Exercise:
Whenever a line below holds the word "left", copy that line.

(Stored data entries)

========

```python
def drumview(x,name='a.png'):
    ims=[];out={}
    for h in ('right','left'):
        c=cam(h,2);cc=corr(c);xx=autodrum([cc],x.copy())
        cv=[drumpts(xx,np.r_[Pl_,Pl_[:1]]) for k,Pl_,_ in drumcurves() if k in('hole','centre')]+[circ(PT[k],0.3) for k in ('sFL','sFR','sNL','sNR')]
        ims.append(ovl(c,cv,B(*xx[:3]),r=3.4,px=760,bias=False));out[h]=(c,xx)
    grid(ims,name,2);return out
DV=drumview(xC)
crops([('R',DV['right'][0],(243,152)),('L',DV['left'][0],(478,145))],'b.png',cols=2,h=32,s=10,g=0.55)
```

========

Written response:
    for h in ('right','left'):
crops([('R',DV['right'][0],(243,152)),('L',DV['left'][0],(478,145))],'b.png',cols=2,h=32,s=10,g=0.55)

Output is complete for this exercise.